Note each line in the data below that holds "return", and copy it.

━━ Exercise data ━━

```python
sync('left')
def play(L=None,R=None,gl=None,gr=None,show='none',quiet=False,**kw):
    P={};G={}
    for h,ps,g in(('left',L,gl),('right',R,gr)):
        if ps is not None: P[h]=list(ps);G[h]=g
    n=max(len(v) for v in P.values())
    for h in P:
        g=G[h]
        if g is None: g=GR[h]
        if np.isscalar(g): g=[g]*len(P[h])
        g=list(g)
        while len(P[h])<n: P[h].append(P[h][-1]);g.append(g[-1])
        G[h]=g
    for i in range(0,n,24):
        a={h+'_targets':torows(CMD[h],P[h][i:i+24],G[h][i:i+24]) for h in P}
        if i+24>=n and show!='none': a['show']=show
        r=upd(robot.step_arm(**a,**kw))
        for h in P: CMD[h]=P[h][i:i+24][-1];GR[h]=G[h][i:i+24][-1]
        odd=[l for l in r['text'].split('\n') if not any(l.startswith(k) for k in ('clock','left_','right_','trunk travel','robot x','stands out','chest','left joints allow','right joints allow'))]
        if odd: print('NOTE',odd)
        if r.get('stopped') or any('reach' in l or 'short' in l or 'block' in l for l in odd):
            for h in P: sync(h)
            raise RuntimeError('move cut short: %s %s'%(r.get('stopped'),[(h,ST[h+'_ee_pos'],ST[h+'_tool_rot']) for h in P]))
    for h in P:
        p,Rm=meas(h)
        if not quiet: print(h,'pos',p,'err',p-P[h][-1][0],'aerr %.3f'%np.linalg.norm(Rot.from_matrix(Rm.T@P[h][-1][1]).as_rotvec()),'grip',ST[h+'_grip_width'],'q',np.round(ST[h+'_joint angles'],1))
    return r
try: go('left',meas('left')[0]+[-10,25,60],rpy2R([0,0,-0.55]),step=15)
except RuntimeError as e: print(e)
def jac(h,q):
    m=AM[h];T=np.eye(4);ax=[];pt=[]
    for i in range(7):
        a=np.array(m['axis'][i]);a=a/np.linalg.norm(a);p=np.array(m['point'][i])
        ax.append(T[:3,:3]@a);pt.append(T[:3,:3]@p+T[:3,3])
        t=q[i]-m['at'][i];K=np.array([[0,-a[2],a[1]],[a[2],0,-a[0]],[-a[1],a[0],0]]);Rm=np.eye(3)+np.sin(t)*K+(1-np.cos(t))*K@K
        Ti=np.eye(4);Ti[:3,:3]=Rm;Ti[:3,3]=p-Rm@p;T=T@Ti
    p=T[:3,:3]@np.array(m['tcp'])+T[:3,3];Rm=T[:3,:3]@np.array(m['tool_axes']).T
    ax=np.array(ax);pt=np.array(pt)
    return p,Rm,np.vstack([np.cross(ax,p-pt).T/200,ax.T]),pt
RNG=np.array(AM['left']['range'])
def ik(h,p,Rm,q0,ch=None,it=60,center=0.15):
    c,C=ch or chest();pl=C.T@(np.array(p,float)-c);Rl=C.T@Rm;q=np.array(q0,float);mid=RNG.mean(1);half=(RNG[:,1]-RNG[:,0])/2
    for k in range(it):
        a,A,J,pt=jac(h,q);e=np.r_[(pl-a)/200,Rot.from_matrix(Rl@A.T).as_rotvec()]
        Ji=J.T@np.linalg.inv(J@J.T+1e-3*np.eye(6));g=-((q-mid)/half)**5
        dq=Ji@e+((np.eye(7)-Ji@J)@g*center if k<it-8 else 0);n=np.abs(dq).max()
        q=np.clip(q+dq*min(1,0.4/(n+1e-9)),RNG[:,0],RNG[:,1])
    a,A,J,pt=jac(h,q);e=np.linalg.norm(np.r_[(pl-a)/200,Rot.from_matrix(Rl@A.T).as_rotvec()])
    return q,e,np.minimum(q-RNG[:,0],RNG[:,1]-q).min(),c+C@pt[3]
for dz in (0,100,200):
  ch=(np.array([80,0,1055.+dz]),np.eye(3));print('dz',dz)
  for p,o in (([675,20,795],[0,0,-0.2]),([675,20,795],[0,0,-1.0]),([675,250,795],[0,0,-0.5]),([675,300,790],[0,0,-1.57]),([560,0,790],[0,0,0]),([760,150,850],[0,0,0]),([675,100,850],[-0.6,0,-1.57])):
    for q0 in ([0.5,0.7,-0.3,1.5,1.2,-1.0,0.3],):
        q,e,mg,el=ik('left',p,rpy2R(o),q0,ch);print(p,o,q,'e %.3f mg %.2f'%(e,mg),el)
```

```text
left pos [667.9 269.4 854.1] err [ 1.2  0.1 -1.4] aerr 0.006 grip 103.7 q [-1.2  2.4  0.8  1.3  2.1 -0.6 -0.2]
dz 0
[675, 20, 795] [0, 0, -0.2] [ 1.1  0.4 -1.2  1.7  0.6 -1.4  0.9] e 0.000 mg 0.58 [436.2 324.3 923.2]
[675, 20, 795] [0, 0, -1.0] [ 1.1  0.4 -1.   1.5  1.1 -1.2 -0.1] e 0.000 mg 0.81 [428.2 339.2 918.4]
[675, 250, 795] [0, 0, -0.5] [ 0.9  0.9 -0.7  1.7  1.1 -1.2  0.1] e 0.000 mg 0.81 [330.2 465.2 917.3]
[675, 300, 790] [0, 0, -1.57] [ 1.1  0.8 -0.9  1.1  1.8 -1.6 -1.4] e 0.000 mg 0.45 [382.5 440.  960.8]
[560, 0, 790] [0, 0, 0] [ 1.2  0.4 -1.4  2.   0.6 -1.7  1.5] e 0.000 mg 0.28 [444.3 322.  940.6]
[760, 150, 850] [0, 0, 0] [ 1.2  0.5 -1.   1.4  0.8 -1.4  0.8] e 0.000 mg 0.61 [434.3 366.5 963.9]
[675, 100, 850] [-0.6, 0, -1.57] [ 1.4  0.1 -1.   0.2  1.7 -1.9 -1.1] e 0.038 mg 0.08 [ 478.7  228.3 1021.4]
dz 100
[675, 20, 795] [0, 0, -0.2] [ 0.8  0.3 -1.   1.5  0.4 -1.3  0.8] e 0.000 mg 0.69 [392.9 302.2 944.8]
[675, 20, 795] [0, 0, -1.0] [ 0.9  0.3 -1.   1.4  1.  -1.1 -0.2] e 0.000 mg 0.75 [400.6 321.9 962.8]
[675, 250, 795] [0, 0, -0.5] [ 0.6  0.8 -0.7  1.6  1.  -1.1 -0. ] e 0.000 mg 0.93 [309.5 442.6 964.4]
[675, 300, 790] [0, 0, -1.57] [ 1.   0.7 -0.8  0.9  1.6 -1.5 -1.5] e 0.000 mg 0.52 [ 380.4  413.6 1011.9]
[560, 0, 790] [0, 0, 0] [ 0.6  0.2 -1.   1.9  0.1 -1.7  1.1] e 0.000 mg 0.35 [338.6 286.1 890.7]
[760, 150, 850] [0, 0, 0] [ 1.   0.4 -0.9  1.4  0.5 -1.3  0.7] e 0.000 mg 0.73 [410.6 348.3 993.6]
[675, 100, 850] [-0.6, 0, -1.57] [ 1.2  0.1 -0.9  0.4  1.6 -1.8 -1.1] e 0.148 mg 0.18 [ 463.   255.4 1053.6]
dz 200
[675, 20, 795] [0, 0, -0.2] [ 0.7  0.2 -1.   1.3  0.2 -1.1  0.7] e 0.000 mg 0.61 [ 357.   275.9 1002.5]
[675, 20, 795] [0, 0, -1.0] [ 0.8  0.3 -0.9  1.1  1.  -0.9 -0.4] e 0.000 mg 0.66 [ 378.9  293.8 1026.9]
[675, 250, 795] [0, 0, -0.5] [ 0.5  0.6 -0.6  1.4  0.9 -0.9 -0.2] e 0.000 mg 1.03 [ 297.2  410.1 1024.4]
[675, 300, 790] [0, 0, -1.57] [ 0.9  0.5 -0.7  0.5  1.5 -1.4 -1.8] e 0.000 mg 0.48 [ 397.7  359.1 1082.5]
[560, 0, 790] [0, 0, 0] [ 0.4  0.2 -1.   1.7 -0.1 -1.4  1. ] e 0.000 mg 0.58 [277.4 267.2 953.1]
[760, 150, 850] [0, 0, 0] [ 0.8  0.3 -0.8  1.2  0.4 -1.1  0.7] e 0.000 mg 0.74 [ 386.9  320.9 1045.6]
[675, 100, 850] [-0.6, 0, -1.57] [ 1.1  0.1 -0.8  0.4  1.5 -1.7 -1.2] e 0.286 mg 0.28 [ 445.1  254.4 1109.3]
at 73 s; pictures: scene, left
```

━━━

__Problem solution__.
    return r
    return p,Rm,np.vstack([np.cross(ax,p-pt).T/200,ax.T]),pt
    return q,e,np.minimum(q-RNG[:,0],RNG[:,1]-q).min(),c+C@pt[3]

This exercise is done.